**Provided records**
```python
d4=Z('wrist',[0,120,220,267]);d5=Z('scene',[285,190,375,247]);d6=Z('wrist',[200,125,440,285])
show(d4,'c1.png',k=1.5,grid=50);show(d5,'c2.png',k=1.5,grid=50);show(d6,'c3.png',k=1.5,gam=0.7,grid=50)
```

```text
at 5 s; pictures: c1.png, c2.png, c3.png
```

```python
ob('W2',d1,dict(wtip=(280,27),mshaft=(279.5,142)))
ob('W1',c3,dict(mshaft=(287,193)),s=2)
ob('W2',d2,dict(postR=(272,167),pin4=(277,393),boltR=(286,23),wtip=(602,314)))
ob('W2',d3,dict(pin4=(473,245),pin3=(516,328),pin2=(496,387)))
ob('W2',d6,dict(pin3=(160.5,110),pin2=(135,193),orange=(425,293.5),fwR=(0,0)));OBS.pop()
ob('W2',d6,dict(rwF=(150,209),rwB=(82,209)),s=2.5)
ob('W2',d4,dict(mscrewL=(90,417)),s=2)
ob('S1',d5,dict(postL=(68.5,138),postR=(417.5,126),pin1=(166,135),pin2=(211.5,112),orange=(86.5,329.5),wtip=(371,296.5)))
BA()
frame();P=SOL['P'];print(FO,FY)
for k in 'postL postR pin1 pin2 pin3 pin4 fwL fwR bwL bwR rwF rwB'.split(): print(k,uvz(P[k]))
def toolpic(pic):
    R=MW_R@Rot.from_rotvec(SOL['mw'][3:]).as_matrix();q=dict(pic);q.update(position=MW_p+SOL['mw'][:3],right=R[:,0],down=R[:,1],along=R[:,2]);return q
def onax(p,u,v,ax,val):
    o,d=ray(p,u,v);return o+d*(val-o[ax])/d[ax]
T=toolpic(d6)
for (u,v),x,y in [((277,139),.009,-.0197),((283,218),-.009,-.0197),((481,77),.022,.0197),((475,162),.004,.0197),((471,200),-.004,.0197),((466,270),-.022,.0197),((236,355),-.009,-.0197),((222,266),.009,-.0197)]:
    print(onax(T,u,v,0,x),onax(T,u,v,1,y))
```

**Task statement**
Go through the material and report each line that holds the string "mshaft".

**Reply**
ob('W2',d1,dict(wtip=(280,27),mshaft=(279.5,142)))
ob('W1',c3,dict(mshaft=(287,193)),s=2)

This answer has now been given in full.